Contemporary carving by Mosher and Hingham carver W.D. Sarni can be viewed and purchased in our Museum Shop on the 1st Floor of Old Derby Academy.

 

Carl Burr’s Hingham, Part 2

As discussed in Part 1, the diaries of Carl Burr (1884-1861) provide a glimpse of how Hingham was changing from a largely rural community to the suburb of today during the first half of the twentieth century. As with transportation, the entries chronicle changes seen in how the town valued and used its open spaces.

Carl Burr was an avid outdoorsman. His year was measured by the fishing and hunting seasons. His entries through the 1910s and 1920s spend much time describing many places in Hingham available for hunting and fishing. He mentions hunting pheasant and quail on Turkey Hill, rabbits near Popes Lane and Pleasant Street, foxes in the High Street area and spending early mornings in Septembers in blinds awaiting the chance to shoot ducks in the Home Meadows.

Home Meadows as seen in 1888

Home Meadows near Winter Street

In the Spring he spent time fishing for trout and mackerel at Triphammer and Accord Ponds or casting a line off of the Leavitt Street bridge over the Weir River near his home.

A view of a hunting cabin at Triphammer Pond in 1911

Triphammer Pond
He helped found the Hingham Sportsmen’s Club (HSC) in April 1932, which held monthly meetings at the G.A.R. Hall along with shooting contests and field days in many farms in town.

GAR Hall on Main Street in the early 20th Century

GAR Hall with Trolley Tracks
But even before the Club was founded, his journal entries reflect a change in both the rural nature of the community and the types of wildlife available and allowed to hunt. Many of his entries refer to the lack of luck in finding anything during local hunting trips, particularly birds on trips up Turkey Hill. He stops referring to duck hunting in the Home Meadows after 1923 and instead goes on hunting trips to places on Cape Cod or in New Hampshire instead. With the town evolving into suburbia, regulations were put in place banning hunting in most areas. An entry on April 7, 1949 says he marked the 50th anniversary of his first bird hunt by taking the gun given to him by his father down to the Weir River though he notes shooting anything has been illegal there for the past 10 years.

Looking across the Leavitt Street Bridge over the Weir River in 1941

Standing on Leavitt’s Bridge
By the late 1930s fish are becoming so scarce in Hingham’s streams that he helps raise funds for the HSC to purchase trout and other fish from local fish farms to stock Hingham’s rivers. This only solved the problem in the short-term and the practice was discontinued by 1950. In November 1960, Carl Burr was one of several owners of land in the Home Meadows who sold their acreage to the new town Conservation Commission to help preserve the land as open space.

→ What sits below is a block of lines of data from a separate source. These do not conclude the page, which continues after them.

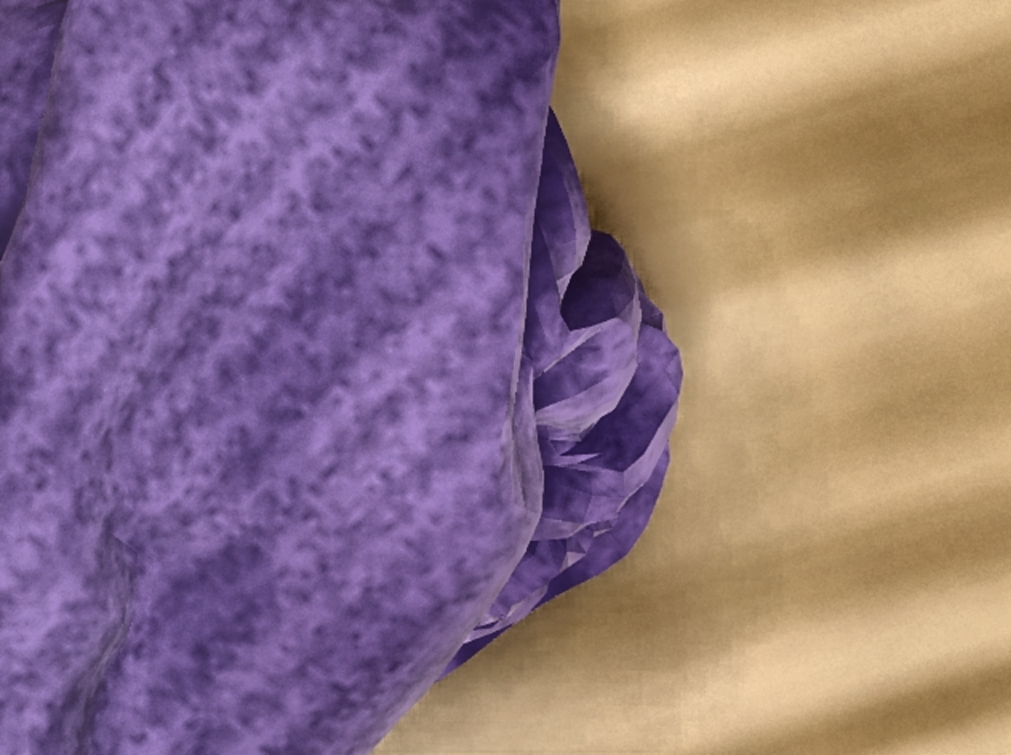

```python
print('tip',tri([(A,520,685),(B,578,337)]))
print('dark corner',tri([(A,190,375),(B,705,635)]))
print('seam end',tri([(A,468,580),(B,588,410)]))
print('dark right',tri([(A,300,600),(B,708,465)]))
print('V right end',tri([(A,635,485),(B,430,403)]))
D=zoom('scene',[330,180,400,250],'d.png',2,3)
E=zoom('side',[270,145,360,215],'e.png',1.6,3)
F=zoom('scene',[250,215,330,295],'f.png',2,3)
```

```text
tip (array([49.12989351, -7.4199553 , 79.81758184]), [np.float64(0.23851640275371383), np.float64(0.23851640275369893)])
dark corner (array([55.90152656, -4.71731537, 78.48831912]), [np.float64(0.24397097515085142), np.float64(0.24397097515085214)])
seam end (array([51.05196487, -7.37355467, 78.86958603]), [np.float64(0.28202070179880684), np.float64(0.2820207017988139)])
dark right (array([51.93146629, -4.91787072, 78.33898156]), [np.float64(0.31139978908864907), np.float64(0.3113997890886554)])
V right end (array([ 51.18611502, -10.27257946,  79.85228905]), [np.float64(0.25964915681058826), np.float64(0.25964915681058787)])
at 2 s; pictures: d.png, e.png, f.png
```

View of the Home Meadows near Water Street in 1958

Home Meadows Estuary

Open space changes in Hingham can also be summed up by the use of the Hingham Agricultural and Horticultural Society’s properties across from his house.

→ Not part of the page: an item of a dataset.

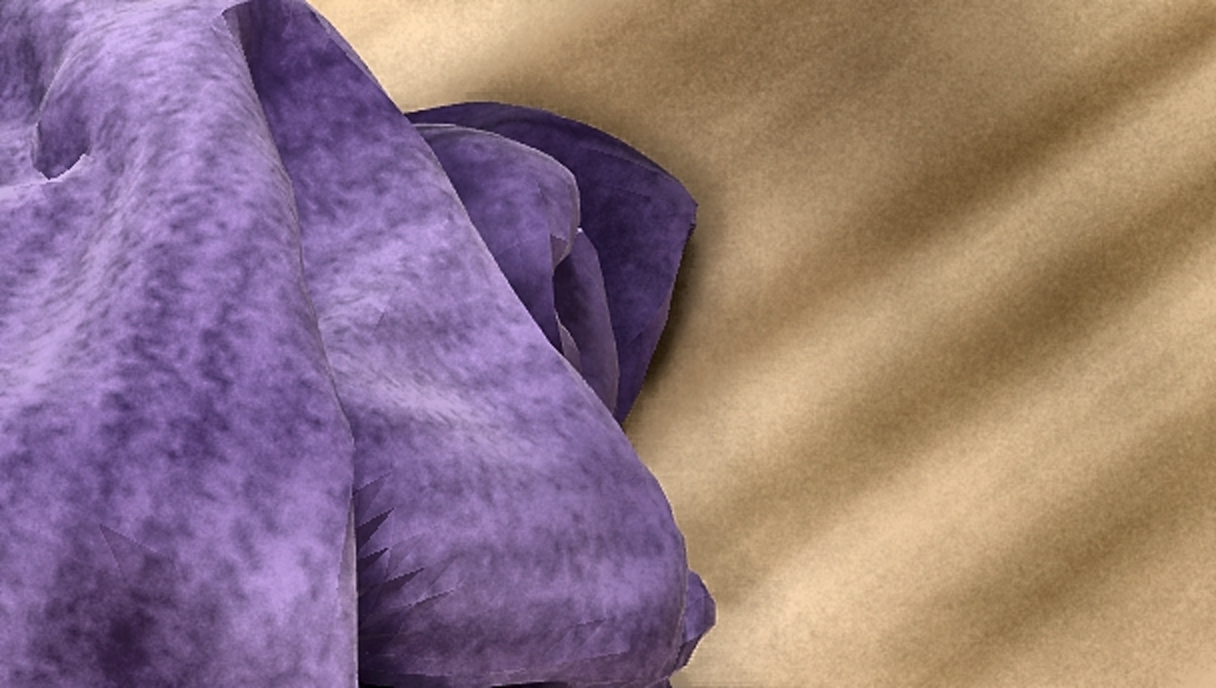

Agricultural Hall and Fairgrounds around 1900

Agricultural Hall
Agricultural Hall was built in 1867. Early in his life he attended the many events that took place there including agricultural exhibitions and sporting events on the fairgrounds by local amateur and school teams, including games of the Breezy Hill baseball club, the ‘home’ team from Hingham Center:

Breezy Hill Baseball Club, 1915
As the years passed, however, fewer agricultural activities took place on the grounds, amateur town teams disbanded and school teams moved to the fields used today. To follow baseball, he becomes a fan of the Boston Braves, attending many their games in Boston, or listens to them on the radio (and later television). By the time he became custodian of the Hall in the 1950s, the grounds were largely abandoned and only town elections and a few other civic events occurred in the building. The Hall was torn down a few years after his death in May 1961, replaced by the Hingham Public Library.